Who's in It:
Denzel Washington, Russell Crowe, Chiwetel Ejiofor, Josh Brolin, Lymari Nadal, Roger Guenvere Smith, RZA,
Ruby Dee, Carlo Gugino, Cuba Gooding Jr., Armand Assante, Idris Elba, Common, T.I.
The Basics: Washington is the bad guy, a Harlem version of Tony Montana. Crowe is the good guy, a more luggish, less disguise-dependent Serpico. And they're together but apart, as their two stories move on parallel tracks and the movie slow-boils itself to a finale when they finally meet for movie justice to be meted out.
What's the Deal? You've seen it all before. But that's not necessarily a deal breaker. Just because someone wants to tell you a story you've already heard doesn't mean that person won't tell it in a way that totally entertains you, even when it take two hours and 40 minutes to do that. It keeps itself moving, the rise-of-black-underground-capitalism story is entertaining, Ruby Dee has one great scene, Josh Brolin oozes gross corrupt-cop badness, several dozen character actors get the work they need, and, in spite of a title that really wants to be iconic and definitive, you'll have a good time if you're not expecting it to be The Godfather.

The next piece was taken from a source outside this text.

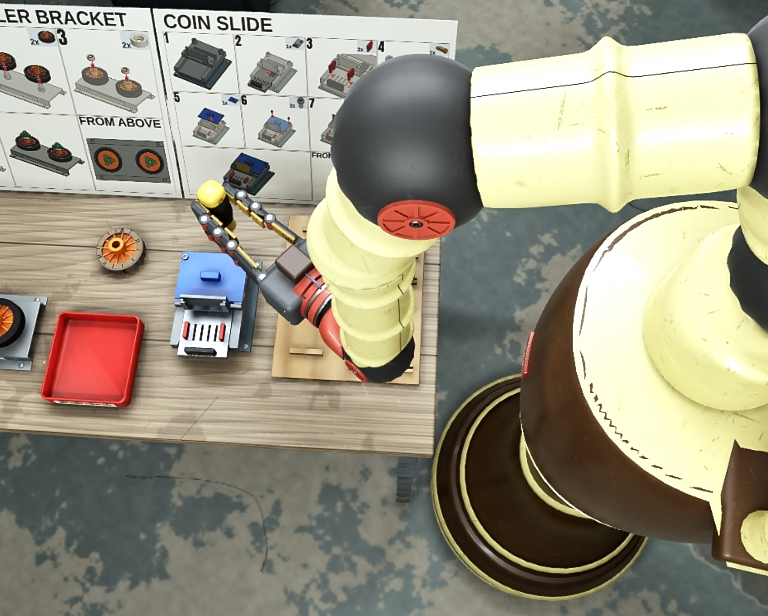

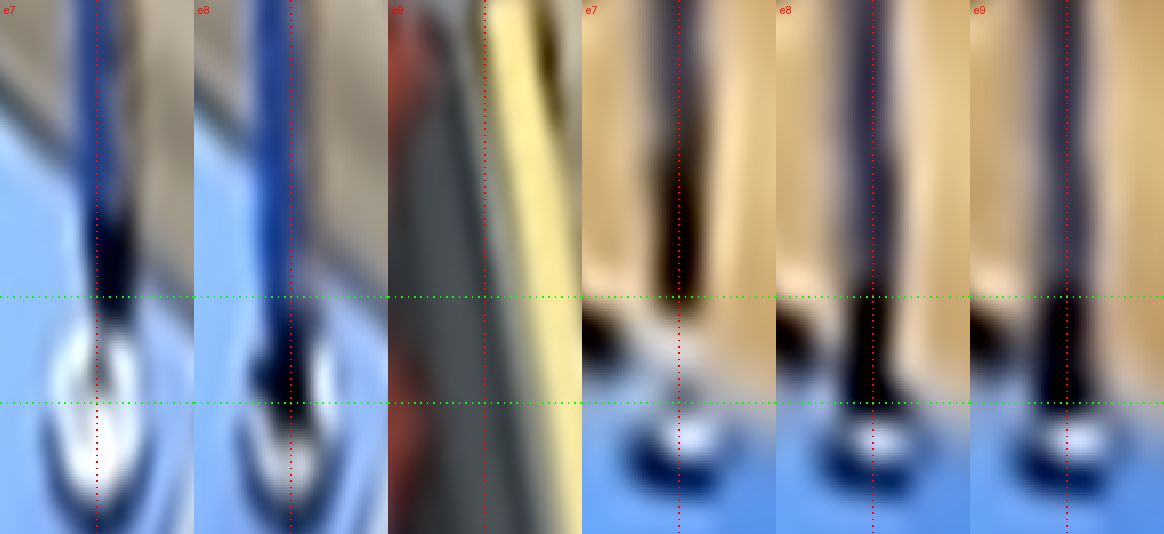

Points To: Both Washington and Crowe for not showboating, mostly because they don't act opposite each other for over 95 percent of the film, and no alpha-dog dominance has to be established. If this were any other movie, I have the feeling it would turn into Who's Afraid of Virginia Woolf?
Who Benefits the Most: Cuba Gooding Jr. He's got a small role, but at least it's not in a sequel to Daddy Day Care or featuring one talking dog or revolving around mistaken identities on a gay cruise.
How You Know This Is a "Guy" Movie: The creative team managed to include lots of naked ladies and make them sort of plot-necessary.